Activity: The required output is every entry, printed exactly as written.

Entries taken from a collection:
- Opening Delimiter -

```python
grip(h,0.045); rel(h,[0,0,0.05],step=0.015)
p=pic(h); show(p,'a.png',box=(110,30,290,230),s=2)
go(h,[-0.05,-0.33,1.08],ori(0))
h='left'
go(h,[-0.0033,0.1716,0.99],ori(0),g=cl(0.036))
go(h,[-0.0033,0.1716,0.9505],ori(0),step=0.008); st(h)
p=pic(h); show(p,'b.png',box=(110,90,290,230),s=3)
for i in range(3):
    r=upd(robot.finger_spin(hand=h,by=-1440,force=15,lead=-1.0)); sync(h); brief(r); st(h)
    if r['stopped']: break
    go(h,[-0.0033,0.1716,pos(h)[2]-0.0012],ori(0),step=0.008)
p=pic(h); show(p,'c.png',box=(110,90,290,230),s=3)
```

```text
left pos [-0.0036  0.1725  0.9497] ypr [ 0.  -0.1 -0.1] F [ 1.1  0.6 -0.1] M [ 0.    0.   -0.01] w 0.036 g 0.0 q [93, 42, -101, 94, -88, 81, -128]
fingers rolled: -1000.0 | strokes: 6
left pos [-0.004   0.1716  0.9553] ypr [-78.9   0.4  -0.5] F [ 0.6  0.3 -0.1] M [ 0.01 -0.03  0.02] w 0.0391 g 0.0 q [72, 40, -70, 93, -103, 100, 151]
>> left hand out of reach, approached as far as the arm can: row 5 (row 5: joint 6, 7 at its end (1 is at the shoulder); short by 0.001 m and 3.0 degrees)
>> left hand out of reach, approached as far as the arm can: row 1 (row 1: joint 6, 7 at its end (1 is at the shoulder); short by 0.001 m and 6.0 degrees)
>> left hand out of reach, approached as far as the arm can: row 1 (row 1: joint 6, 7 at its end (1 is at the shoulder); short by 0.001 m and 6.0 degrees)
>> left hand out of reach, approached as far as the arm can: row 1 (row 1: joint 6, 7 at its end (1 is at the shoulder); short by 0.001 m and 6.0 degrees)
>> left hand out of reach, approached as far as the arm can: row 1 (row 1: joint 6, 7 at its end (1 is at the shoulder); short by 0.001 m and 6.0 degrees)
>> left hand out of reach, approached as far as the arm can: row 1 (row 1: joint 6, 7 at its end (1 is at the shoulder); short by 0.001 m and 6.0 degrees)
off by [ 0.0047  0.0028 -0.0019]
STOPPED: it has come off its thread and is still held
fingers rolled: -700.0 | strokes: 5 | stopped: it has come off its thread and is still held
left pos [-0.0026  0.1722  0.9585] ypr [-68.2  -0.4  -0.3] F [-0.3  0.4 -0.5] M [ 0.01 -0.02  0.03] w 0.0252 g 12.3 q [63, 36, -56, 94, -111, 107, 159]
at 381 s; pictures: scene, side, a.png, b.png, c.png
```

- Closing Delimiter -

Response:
```python
grip(h,0.045); rel(h,[0,0,0.05],step=0.015)
p=pic(h); show(p,'a.png',box=(110,30,290,230),s=2)
go(h,[-0.05,-0.33,1.08],ori(0))
h='left'
go(h,[-0.0033,0.1716,0.99],ori(0),g=cl(0.036))
go(h,[-0.0033,0.1716,0.9505],ori(0),step=0.008); st(h)
p=pic(h); show(p,'b.png',box=(110,90,290,230),s=3)
for i in range(3):
    r=upd(robot.finger_spin(hand=h,by=-1440,force=15,lead=-1.0)); sync(h); brief(r); st(h)
    if r['stopped']: break
    go(h,[-0.0033,0.1716,pos(h)[2]-0.0012],ori(0),step=0.008)
p=pic(h); show(p,'c.png',box=(110,90,290,230),s=3)
```

```text
left pos [-0.0036  0.1725  0.9497] ypr [ 0.  -0.1 -0.1] F [ 1.1  0.6 -0.1] M [ 0.    0.   -0.01] w 0.036 g 0.0 q [93, 42, -101, 94, -88, 81, -128]
fingers rolled: -1000.0 | strokes: 6
left pos [-0.004   0.1716  0.9553] ypr [-78.9   0.4  -0.5] F [ 0.6  0.3 -0.1] M [ 0.01 -0.03  0.02] w 0.0391 g 0.0 q [72, 40, -70, 93, -103, 100, 151]
>> left hand out of reach, approached as far as the arm can: row 5 (row 5: joint 6, 7 at its end (1 is at the shoulder); short by 0.001 m and 3.0 degrees)
>> left hand out of reach, approached as far as the arm can: row 1 (row 1: joint 6, 7 at its end (1 is at the shoulder); short by 0.001 m and 6.0 degrees)
>> left hand out of reach, approached as far as the arm can: row 1 (row 1: joint 6, 7 at its end (1 is at the shoulder); short by 0.001 m and 6.0 degrees)
>> left hand out of reach, approached as far as the arm can: row 1 (row 1: joint 6, 7 at its end (1 is at the shoulder); short by 0.001 m and 6.0 degrees)
>> left hand out of reach, approached as far as the arm can: row 1 (row 1: joint 6, 7 at its end (1 is at the shoulder); short by 0.001 m and 6.0 degrees)
>> left hand out of reach, approached as far as the arm can: row 1 (row 1: joint 6, 7 at its end (1 is at the shoulder); short by 0.001 m and 6.0 degrees)
off by [ 0.0047  0.0028 -0.0019]
STOPPED: it has come off its thread and is still held
fingers rolled: -700.0 | strokes: 5 | stopped: it has come off its thread and is still held
left pos [-0.0026  0.1722  0.9585] ypr [-68.2  -0.4  -0.3] F [-0.3  0.4 -0.5] M [ 0.01 -0.02  0.03] w 0.0252 g 12.3 q [63, 36, -56, 94, -111, 107, 159]
at 381 s; pictures: scene, side, a.png, b.png, c.png
```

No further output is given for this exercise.